前:漁船チャーター孤島脱出計画、および松浦亜弥万能論 中国廃墟潜入編⑥ - 今夜はいやほい
バスにのり、宿まで戻ることにした。古くて小さな灰色の公共バスは地元の人々でぱんぱんになっていた。よそ者の僕たちは運転手と助手席の間の曖昧なスペースに詰め込まれた。しばらくバスに揺られていると、現地の漁師のおじちゃんが大量の魚をむき出しの状態で持ち運んできた。
魚のにおいがバスに立ち込めた。おっちゃんの細かいことは気にせず、奔放に大胆なところがすばらしいなあと感心した。事故が起きて魚が散乱したら大惨事だなあとかそんなことを考えながら、荒い道をぐんぐん進むバスに揺られた。
疲れて腹も減っていたので、夕飯を食べることにした。宿の近くの浜の周りに、何店か飲食店があったのを目にしていたので、そこで探してみようということになった。
「はらがへったな」
僕は、いかにも中華的なエネルギーの塊のようなものがたべたかった。それはかなしいほどに切実な空腹だった。
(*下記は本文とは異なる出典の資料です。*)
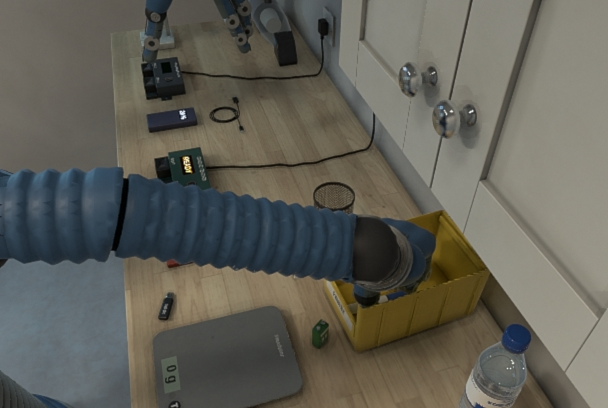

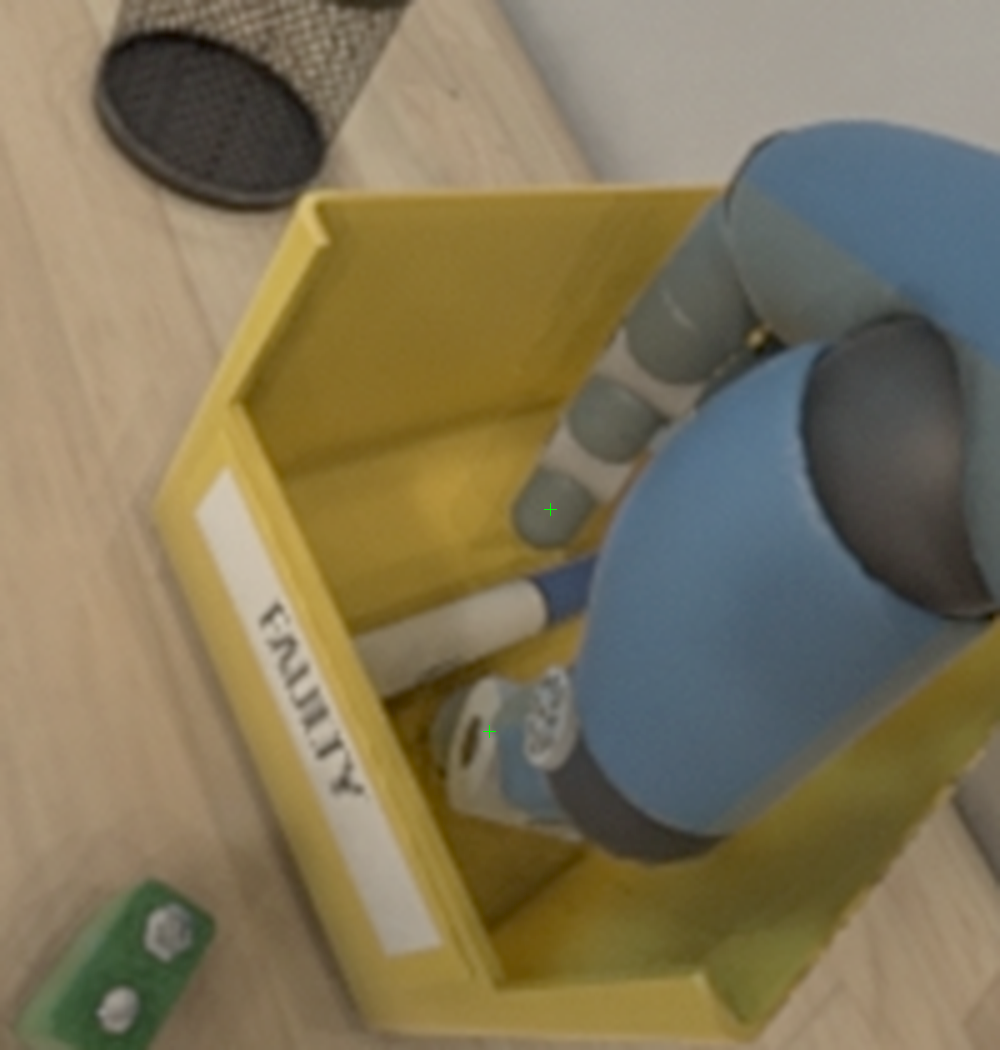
「腹減りましたね…でもこのへんの店ほとんど閉まってますね……」
加藤が先頭を切って店を探した。しかし、11月の浜周辺はオフシーズンなのか、開いている店はほとんどなかった。哀し気にさびれた季節外れの浜を男4人でもそもそと歩いた。
「あ、あそこあいてそうですよ」
山田が100メートルほど先を指をさした。
「お、なにやら、鍋的なものがたべれるっぽいぞ。一般的に考えても、鍋がまずいと言うことは相当にまれなケースなはずだし、ここでいいんじゃない?」
僕は、とにかく腹が減っていたので、まあ鍋ならそんなに大きくは外すこともないだろうと楽観的観測を立て、その店を推した。
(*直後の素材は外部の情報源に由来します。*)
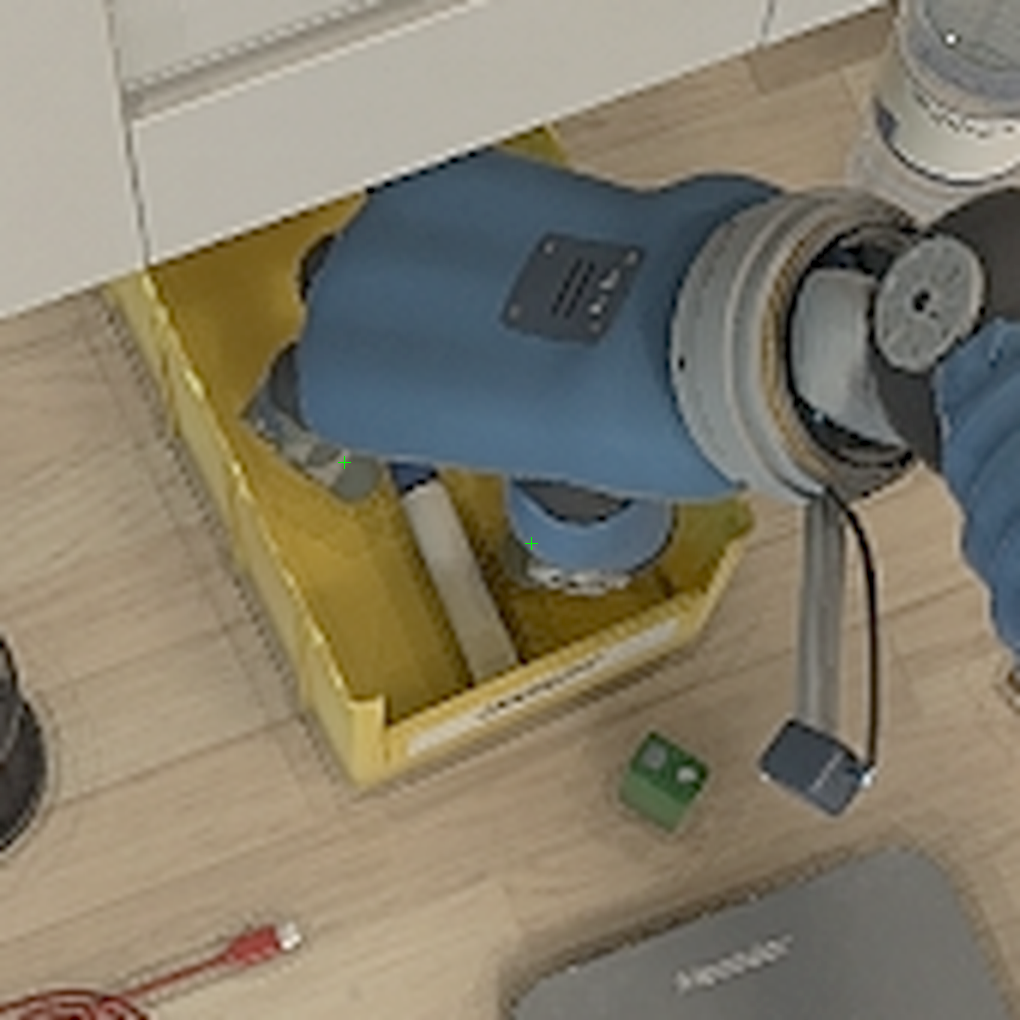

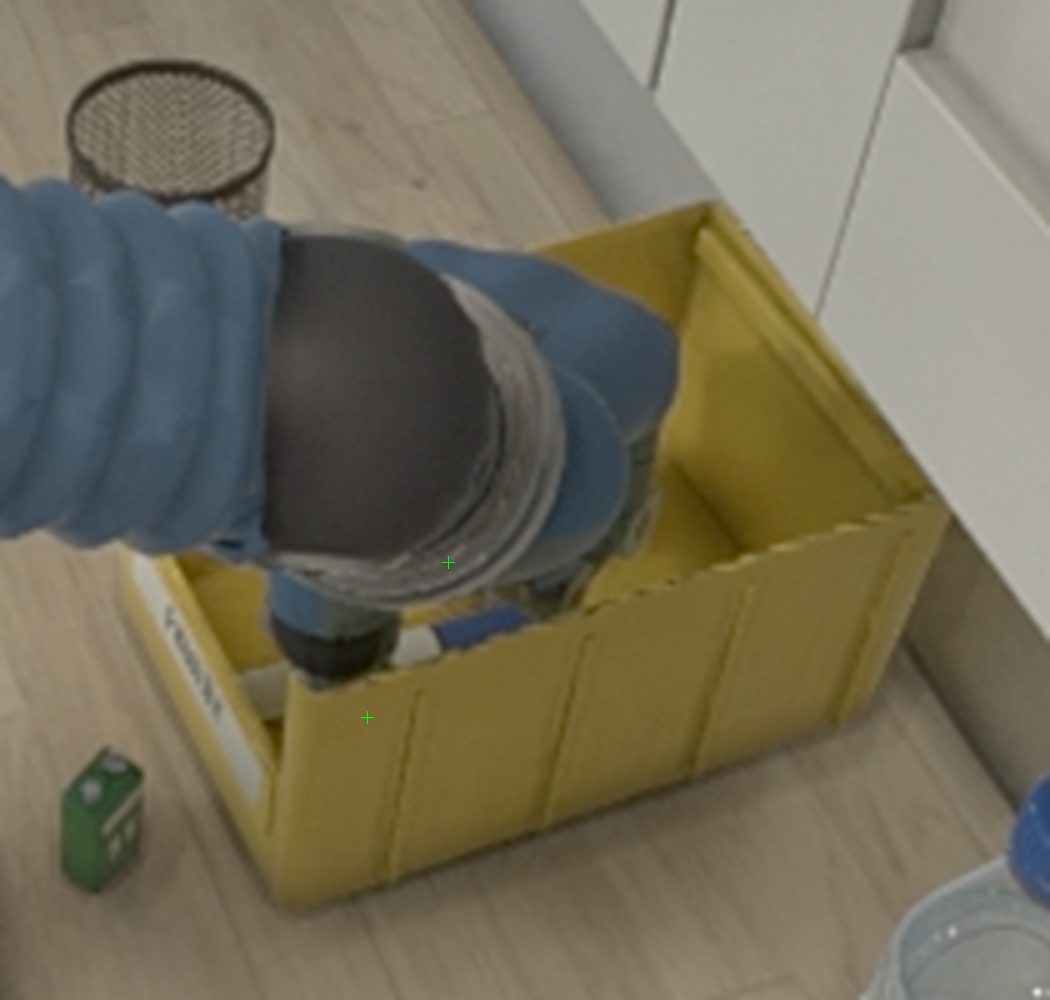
「そうですね、韓国料理的なものもあるみたいですし、悪くはないんじゃないですかね」
オネットもそんな調子で賛成の様子であった。
ドアを開けた。現代的な内装をした明るい店だった。栗色に髪を染めた、若い女性が近づいてきて、若々しい微笑みをうかべた。
「How many people?」
僕たちはにわかに沸き立った。なぜか。店員の言葉が英語だったからである。この島にやってきてからというもの、お前らの事情は知らないからね、いいかよく聞け的中国語をたくさん聞いてきたので、丁寧にも英語で話しかけられたことに、大きく驚いたのである。この島に入ってきて、初めて聞いた英語だった。
「すごい、店員の人が英語で接客をしてくれた。この店は絶対にうまいですよ」
山田は、風が吹けば桶屋が儲かる的な推論を述べた。
「そうだな…… この島の文化的な最先端がこの店にあると言っても過言ではないのではないのかもしれない……」
店のBGMはKPOPだった。僕も、この店はおいしいに違いないという電撃的確信を得た。
4人で席に着いた。最先端の店員はメニューを持ってきてくれた。しかし、残念なことにメニューは中国語だった。しかし、きっとうまいに違いないと確信していた僕たちの前に中国語のメニューは大きな障害とはならなかった。適当に、これはきっと羊だから…これとこれとこれ、羊かふむふむ、これこれこれといった、ランダムセレクト方式で、注文をおこなった。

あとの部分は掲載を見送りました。